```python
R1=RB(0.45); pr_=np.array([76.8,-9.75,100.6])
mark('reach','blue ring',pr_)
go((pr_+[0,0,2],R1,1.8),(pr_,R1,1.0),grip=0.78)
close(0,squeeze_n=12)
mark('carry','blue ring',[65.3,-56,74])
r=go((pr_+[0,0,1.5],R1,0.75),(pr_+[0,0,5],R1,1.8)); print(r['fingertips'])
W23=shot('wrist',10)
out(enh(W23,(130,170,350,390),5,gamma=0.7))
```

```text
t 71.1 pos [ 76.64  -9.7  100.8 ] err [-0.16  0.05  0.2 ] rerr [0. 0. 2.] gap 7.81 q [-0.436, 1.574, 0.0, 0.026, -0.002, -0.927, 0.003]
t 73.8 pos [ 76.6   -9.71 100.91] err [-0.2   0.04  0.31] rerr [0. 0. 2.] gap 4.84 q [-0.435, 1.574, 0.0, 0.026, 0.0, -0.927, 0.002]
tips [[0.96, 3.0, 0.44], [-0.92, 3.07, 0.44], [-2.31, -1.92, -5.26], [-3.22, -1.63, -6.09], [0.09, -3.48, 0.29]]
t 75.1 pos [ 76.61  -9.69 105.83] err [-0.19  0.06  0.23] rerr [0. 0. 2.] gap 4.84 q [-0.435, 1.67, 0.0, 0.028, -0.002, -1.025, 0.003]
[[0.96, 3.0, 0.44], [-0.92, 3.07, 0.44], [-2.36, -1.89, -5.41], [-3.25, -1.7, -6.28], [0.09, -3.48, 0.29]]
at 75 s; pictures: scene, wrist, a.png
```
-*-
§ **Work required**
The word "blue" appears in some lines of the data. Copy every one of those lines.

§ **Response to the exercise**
mark('reach','blue ring',pr_)
mark('carry','blue ring',[65.3,-56,74])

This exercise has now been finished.